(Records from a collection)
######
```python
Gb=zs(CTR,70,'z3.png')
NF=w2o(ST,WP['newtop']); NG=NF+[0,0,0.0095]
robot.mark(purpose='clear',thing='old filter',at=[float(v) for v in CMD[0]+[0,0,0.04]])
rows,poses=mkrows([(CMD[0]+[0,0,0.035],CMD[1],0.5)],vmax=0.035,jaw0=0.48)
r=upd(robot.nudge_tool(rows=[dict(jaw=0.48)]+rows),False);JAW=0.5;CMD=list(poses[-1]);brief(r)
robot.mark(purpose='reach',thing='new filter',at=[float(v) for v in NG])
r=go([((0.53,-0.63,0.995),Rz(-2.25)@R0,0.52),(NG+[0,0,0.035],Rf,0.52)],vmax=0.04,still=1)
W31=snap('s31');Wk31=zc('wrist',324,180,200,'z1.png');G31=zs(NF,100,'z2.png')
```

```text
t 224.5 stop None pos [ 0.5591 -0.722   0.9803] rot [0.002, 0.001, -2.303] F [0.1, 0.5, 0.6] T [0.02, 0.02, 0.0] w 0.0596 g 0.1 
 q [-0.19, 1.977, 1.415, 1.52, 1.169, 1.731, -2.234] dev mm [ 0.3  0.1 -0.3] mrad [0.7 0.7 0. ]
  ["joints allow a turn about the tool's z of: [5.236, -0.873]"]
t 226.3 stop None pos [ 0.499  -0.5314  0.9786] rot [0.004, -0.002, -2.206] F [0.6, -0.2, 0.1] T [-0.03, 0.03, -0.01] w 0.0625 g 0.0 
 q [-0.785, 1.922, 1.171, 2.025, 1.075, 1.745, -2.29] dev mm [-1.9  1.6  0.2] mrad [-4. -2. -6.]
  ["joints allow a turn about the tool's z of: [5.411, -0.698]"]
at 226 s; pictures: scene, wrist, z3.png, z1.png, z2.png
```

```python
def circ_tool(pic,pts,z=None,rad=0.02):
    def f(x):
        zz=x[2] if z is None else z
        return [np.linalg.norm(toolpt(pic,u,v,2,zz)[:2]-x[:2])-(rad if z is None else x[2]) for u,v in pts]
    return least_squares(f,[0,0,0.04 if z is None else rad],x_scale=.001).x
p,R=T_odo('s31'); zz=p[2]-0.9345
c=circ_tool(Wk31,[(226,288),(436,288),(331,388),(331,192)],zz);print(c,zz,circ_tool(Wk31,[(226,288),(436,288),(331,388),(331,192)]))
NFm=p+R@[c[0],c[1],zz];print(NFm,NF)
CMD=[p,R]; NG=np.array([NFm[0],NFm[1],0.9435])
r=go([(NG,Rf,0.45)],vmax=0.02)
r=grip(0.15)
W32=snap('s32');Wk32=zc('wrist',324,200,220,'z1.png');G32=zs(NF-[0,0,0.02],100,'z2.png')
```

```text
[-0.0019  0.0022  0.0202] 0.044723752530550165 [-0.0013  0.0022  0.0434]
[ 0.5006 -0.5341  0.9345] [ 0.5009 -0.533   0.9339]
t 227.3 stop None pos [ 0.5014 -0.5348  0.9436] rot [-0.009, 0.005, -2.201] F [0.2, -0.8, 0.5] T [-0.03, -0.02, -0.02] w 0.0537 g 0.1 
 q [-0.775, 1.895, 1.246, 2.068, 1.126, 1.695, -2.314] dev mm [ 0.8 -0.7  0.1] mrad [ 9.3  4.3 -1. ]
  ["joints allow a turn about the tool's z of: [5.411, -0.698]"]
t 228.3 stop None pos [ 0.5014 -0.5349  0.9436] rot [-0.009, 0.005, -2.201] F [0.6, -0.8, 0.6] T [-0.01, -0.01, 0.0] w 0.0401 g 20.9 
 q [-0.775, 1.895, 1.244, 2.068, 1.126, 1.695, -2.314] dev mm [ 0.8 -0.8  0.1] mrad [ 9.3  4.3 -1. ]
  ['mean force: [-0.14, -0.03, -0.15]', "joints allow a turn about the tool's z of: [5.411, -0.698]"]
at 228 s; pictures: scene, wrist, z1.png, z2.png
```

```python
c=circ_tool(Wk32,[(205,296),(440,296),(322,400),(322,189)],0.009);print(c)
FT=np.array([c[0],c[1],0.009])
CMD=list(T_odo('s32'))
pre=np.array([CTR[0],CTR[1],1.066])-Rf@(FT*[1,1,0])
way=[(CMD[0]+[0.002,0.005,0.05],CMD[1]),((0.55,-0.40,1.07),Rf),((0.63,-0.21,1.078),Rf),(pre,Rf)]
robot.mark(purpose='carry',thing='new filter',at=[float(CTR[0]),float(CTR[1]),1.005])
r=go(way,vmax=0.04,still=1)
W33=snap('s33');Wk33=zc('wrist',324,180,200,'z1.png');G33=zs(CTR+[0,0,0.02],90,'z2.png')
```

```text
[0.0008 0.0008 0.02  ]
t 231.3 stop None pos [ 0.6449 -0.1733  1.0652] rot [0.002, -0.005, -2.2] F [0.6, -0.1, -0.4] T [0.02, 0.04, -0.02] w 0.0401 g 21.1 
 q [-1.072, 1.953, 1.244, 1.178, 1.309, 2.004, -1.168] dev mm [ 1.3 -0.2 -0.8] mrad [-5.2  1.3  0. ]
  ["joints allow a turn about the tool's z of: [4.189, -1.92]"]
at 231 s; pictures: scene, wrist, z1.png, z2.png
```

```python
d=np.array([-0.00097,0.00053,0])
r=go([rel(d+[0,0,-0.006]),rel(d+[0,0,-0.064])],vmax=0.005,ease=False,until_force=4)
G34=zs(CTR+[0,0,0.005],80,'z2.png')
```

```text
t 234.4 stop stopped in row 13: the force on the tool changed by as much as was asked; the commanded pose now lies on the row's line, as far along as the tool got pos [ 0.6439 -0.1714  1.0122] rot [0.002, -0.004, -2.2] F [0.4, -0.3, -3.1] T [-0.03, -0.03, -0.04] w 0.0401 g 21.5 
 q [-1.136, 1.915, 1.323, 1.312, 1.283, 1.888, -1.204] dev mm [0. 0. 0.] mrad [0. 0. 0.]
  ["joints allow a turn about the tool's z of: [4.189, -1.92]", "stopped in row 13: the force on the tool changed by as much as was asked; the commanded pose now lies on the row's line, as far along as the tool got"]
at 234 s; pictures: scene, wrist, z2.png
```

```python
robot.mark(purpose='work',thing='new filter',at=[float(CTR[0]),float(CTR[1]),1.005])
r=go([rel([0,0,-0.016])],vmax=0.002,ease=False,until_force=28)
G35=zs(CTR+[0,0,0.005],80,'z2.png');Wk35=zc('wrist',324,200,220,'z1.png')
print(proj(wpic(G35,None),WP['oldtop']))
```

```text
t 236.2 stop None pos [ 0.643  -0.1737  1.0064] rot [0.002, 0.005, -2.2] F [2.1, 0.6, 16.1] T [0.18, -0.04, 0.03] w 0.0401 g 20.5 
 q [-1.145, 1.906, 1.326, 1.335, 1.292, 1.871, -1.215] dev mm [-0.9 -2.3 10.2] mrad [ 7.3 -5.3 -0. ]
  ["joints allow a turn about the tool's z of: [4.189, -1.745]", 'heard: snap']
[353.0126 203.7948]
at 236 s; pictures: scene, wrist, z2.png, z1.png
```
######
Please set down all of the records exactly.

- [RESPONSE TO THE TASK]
```python
Gb=zs(CTR,70,'z3.png')
NF=w2o(ST,WP['newtop']); NG=NF+[0,0,0.0095]
robot.mark(purpose='clear',thing='old filter',at=[float(v) for v in CMD[0]+[0,0,0.04]])
rows,poses=mkrows([(CMD[0]+[0,0,0.035],CMD[1],0.5)],vmax=0.035,jaw0=0.48)
r=upd(robot.nudge_tool(rows=[dict(jaw=0.48)]+rows),False);JAW=0.5;CMD=list(poses[-1]);brief(r)
robot.mark(purpose='reach',thing='new filter',at=[float(v) for v in NG])
r=go([((0.53,-0.63,0.995),Rz(-2.25)@R0,0.52),(NG+[0,0,0.035],Rf,0.52)],vmax=0.04,still=1)
W31=snap('s31');Wk31=zc('wrist',324,180,200,'z1.png');G31=zs(NF,100,'z2.png')
```

```text
t 224.5 stop None pos [ 0.5591 -0.722   0.9803] rot [0.002, 0.001, -2.303] F [0.1, 0.5, 0.6] T [0.02, 0.02, 0.0] w 0.0596 g 0.1 
 q [-0.19, 1.977, 1.415, 1.52, 1.169, 1.731, -2.234] dev mm [ 0.3  0.1 -0.3] mrad [0.7 0.7 0. ]
  ["joints allow a turn about the tool's z of: [5.236, -0.873]"]
t 226.3 stop None pos [ 0.499  -0.5314  0.9786] rot [0.004, -0.002, -2.206] F [0.6, -0.2, 0.1] T [-0.03, 0.03, -0.01] w 0.0625 g 0.0 
 q [-0.785, 1.922, 1.171, 2.025, 1.075, 1.745, -2.29] dev mm [-1.9  1.6  0.2] mrad [-4. -2. -6.]
  ["joints allow a turn about the tool's z of: [5.411, -0.698]"]
at 226 s; pictures: scene, wrist, z3.png, z1.png, z2.png
```

```python
def circ_tool(pic,pts,z=None,rad=0.02):
    def f(x):
        zz=x[2] if z is None else z
        return [np.linalg.norm(toolpt(pic,u,v,2,zz)[:2]-x[:2])-(rad if z is None else x[2]) for u,v in pts]
    return least_squares(f,[0,0,0.04 if z is None else rad],x_scale=.001).x
p,R=T_odo('s31'); zz=p[2]-0.9345
c=circ_tool(Wk31,[(226,288),(436,288),(331,388),(331,192)],zz);print(c,zz,circ_tool(Wk31,[(226,288),(436,288),(331,388),(331,192)]))
NFm=p+R@[c[0],c[1],zz];print(NFm,NF)
CMD=[p,R]; NG=np.array([NFm[0],NFm[1],0.9435])
r=go([(NG,Rf,0.45)],vmax=0.02)
r=grip(0.15)
W32=snap('s32');Wk32=zc('wrist',324,200,220,'z1.png');G32=zs(NF-[0,0,0.02],100,'z2.png')
```

```text
[-0.0019  0.0022  0.0202] 0.044723752530550165 [-0.0013  0.0022  0.0434]
[ 0.5006 -0.5341  0.9345] [ 0.5009 -0.533   0.9339]
t 227.3 stop None pos [ 0.5014 -0.5348  0.9436] rot [-0.009, 0.005, -2.201] F [0.2, -0.8, 0.5] T [-0.03, -0.02, -0.02] w 0.0537 g 0.1 
 q [-0.775, 1.895, 1.246, 2.068, 1.126, 1.695, -2.314] dev mm [ 0.8 -0.7  0.1] mrad [ 9.3  4.3 -1. ]
  ["joints allow a turn about the tool's z of: [5.411, -0.698]"]
t 228.3 stop None pos [ 0.5014 -0.5349  0.9436] rot [-0.009, 0.005, -2.201] F [0.6, -0.8, 0.6] T [-0.01, -0.01, 0.0] w 0.0401 g 20.9 
 q [-0.775, 1.895, 1.244, 2.068, 1.126, 1.695, -2.314] dev mm [ 0.8 -0.8  0.1] mrad [ 9.3  4.3 -1. ]
  ['mean force: [-0.14, -0.03, -0.15]', "joints allow a turn about the tool's z of: [5.411, -0.698]"]
at 228 s; pictures: scene, wrist, z1.png, z2.png
```

```python
c=circ_tool(Wk32,[(205,296),(440,296),(322,400),(322,189)],0.009);print(c)
FT=np.array([c[0],c[1],0.009])
CMD=list(T_odo('s32'))
pre=np.array([CTR[0],CTR[1],1.066])-Rf@(FT*[1,1,0])
way=[(CMD[0]+[0.002,0.005,0.05],CMD[1]),((0.55,-0.40,1.07),Rf),((0.63,-0.21,1.078),Rf),(pre,Rf)]
robot.mark(purpose='carry',thing='new filter',at=[float(CTR[0]),float(CTR[1]),1.005])
r=go(way,vmax=0.04,still=1)
W33=snap('s33');Wk33=zc('wrist',324,180,200,'z1.png');G33=zs(CTR+[0,0,0.02],90,'z2.png')
```

```text
[0.0008 0.0008 0.02  ]
t 231.3 stop None pos [ 0.6449 -0.1733  1.0652] rot [0.002, -0.005, -2.2] F [0.6, -0.1, -0.4] T [0.02, 0.04, -0.02] w 0.0401 g 21.1 
 q [-1.072, 1.953, 1.244, 1.178, 1.309, 2.004, -1.168] dev mm [ 1.3 -0.2 -0.8] mrad [-5.2  1.3  0. ]
  ["joints allow a turn about the tool's z of: [4.189, -1.92]"]
at 231 s; pictures: scene, wrist, z1.png, z2.png
```

```python
d=np.array([-0.00097,0.00053,0])
r=go([rel(d+[0,0,-0.006]),rel(d+[0,0,-0.064])],vmax=0.005,ease=False,until_force=4)
G34=zs(CTR+[0,0,0.005],80,'z2.png')
```

```text
t 234.4 stop stopped in row 13: the force on the tool changed by as much as was asked; the commanded pose now lies on the row's line, as far along as the tool got pos [ 0.6439 -0.1714  1.0122] rot [0.002, -0.004, -2.2] F [0.4, -0.3, -3.1] T [-0.03, -0.03, -0.04] w 0.0401 g 21.5 
 q [-1.136, 1.915, 1.323, 1.312, 1.283, 1.888, -1.204] dev mm [0. 0. 0.] mrad [0. 0. 0.]
  ["joints allow a turn about the tool's z of: [4.189, -1.92]", "stopped in row 13: the force on the tool changed by as much as was asked; the commanded pose now lies on the row's line, as far along as the tool got"]
at 234 s; pictures: scene, wrist, z2.png
```

```python
robot.mark(purpose='work',thing='new filter',at=[float(CTR[0]),float(CTR[1]),1.005])
r=go([rel([0,0,-0.016])],vmax=0.002,ease=False,until_force=28)
G35=zs(CTR+[0,0,0.005],80,'z2.png');Wk35=zc('wrist',324,200,220,'z1.png')
print(proj(wpic(G35,None),WP['oldtop']))
```

```text
t 236.2 stop None pos [ 0.643  -0.1737  1.0064] rot [0.002, 0.005, -2.2] F [2.1, 0.6, 16.1] T [0.18, -0.04, 0.03] w 0.0401 g 20.5 
 q [-1.145, 1.906, 1.326, 1.335, 1.292, 1.871, -1.215] dev mm [-0.9 -2.3 10.2] mrad [ 7.3 -5.3 -0. ]
  ["joints allow a turn about the tool's z of: [4.189, -1.745]", 'heard: snap']
[353.0126 203.7948]
at 236 s; pictures: scene, wrist, z2.png, z1.png
```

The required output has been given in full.